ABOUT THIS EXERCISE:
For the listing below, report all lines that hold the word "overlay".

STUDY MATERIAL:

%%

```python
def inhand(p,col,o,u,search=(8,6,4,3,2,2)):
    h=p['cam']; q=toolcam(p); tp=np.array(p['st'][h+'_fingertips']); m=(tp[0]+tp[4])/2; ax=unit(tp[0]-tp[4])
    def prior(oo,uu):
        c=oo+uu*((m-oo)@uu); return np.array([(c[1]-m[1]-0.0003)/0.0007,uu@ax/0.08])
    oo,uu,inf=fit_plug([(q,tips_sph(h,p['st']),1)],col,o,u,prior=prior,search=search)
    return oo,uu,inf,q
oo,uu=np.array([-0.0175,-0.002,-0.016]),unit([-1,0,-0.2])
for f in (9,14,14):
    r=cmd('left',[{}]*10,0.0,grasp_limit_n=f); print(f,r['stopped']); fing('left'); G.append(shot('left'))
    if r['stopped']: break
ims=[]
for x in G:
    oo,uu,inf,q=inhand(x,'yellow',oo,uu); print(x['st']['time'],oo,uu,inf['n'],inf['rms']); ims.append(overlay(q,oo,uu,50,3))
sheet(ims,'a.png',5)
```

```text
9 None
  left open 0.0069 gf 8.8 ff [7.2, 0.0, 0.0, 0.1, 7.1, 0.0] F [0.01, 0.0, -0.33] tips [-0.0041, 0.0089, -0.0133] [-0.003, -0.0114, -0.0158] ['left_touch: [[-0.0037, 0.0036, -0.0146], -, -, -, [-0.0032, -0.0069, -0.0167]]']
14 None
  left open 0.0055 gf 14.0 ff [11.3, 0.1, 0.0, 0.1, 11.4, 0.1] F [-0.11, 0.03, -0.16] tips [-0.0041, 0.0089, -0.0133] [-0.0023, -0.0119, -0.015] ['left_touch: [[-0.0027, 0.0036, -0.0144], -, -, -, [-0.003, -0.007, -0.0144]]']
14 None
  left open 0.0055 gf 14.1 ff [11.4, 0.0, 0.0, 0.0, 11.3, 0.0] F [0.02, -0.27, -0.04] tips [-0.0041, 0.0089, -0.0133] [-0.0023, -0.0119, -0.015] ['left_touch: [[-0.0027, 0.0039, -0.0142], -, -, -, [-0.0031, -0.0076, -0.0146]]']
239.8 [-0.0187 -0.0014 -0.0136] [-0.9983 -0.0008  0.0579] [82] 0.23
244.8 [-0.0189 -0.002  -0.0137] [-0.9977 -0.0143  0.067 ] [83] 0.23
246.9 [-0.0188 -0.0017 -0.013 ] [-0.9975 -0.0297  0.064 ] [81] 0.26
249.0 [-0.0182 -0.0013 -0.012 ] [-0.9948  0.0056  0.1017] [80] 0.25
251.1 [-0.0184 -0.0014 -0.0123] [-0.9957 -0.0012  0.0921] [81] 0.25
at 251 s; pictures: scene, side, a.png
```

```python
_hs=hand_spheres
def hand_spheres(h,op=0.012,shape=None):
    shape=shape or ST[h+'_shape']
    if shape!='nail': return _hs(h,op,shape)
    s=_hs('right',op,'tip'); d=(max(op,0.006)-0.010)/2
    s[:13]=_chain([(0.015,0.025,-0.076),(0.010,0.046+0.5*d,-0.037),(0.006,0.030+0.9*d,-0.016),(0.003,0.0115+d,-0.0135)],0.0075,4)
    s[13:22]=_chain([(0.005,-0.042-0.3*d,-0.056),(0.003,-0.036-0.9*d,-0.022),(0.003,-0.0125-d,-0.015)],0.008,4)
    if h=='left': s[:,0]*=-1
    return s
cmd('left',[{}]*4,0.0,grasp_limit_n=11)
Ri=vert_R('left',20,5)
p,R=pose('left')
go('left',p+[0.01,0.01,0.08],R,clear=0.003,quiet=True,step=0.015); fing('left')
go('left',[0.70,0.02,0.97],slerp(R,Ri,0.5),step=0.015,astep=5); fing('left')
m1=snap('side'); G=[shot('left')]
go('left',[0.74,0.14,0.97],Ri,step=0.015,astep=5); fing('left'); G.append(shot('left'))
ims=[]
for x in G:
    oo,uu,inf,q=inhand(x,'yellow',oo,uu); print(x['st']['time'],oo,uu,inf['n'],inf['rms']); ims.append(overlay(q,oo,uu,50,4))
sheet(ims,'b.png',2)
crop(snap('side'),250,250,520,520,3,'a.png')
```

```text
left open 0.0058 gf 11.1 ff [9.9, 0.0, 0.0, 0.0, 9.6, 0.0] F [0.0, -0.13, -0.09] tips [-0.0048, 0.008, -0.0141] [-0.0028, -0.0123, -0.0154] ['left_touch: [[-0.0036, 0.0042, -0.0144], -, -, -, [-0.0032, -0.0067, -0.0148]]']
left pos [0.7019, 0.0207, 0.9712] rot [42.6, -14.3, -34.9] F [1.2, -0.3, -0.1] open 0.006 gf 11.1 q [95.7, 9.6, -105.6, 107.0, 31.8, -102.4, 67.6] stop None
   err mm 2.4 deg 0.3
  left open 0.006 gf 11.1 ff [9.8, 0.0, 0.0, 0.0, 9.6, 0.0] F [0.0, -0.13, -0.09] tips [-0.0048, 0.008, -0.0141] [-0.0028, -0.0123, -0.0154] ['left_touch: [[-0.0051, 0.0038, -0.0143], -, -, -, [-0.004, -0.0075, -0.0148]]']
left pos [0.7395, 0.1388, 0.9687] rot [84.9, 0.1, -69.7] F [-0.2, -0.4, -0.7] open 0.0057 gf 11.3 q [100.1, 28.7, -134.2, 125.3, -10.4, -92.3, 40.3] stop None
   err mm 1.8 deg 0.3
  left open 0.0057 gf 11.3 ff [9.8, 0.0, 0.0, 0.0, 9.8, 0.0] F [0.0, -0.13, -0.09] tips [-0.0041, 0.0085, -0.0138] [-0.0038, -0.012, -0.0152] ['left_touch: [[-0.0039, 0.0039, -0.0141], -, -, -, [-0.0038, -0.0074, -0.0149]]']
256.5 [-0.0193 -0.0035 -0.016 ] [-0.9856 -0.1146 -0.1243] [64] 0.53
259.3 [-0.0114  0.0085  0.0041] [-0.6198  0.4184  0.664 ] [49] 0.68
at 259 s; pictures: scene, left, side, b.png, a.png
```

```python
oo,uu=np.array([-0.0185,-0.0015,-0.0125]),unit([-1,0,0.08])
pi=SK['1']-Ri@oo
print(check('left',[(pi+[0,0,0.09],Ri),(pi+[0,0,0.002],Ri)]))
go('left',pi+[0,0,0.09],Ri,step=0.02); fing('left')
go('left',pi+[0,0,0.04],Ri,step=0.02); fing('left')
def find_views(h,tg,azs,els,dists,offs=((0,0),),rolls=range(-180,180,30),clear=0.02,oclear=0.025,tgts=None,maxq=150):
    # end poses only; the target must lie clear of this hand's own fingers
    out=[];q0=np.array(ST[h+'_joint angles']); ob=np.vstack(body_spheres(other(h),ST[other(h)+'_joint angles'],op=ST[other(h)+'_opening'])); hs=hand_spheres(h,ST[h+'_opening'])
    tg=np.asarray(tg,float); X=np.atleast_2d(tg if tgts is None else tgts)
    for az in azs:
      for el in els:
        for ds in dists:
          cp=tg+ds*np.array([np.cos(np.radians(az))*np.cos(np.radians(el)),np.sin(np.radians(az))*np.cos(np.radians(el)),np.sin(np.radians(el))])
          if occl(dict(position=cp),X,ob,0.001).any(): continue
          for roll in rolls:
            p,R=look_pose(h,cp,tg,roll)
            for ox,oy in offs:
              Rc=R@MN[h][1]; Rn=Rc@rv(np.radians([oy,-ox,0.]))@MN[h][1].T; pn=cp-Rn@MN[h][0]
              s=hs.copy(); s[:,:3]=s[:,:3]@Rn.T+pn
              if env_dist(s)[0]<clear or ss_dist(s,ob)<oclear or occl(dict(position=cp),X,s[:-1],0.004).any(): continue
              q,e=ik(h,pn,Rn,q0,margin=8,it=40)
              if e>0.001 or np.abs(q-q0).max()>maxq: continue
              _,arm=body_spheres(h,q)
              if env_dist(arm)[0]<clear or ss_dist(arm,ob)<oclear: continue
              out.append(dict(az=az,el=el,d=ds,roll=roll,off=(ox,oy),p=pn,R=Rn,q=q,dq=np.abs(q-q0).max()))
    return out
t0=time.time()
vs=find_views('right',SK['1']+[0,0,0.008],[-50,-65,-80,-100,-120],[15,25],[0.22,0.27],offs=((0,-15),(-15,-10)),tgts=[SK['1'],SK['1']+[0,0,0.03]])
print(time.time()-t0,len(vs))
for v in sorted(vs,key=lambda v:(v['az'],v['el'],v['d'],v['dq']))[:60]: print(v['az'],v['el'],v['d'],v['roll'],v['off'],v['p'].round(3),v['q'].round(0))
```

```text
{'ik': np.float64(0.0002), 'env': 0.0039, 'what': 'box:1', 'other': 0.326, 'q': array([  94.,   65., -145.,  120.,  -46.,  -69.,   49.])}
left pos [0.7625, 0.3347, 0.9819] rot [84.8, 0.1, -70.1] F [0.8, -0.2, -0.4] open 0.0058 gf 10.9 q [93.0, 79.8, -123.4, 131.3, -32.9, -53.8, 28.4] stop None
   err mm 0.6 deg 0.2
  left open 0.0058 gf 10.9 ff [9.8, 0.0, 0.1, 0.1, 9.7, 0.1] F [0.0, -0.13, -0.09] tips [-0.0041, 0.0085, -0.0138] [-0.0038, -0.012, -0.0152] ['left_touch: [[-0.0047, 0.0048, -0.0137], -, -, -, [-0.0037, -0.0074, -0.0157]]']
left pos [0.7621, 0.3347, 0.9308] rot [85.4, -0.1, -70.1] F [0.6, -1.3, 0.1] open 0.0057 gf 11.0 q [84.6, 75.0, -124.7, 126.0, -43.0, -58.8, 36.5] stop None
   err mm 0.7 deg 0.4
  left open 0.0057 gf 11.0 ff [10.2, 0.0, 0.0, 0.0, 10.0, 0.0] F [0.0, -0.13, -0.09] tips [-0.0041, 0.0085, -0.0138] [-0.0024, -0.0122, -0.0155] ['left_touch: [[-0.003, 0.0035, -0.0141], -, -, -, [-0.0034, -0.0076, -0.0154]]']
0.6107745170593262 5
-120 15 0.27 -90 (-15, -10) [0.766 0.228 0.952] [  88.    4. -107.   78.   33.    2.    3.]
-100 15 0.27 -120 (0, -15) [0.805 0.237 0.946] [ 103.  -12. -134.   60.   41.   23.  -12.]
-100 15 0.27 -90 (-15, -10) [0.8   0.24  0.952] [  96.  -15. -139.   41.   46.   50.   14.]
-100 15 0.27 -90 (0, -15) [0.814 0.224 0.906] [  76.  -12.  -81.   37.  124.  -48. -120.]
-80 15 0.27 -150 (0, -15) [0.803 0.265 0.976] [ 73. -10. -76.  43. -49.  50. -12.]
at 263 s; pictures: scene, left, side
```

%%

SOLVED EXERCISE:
    oo,uu,inf,q=inhand(x,'yellow',oo,uu); print(x['st']['time'],oo,uu,inf['n'],inf['rms']); ims.append(overlay(q,oo,uu,50,3))
    oo,uu,inf,q=inhand(x,'yellow',oo,uu); print(x['st']['time'],oo,uu,inf['n'],inf['rms']); ims.append(overlay(q,oo,uu,50,4))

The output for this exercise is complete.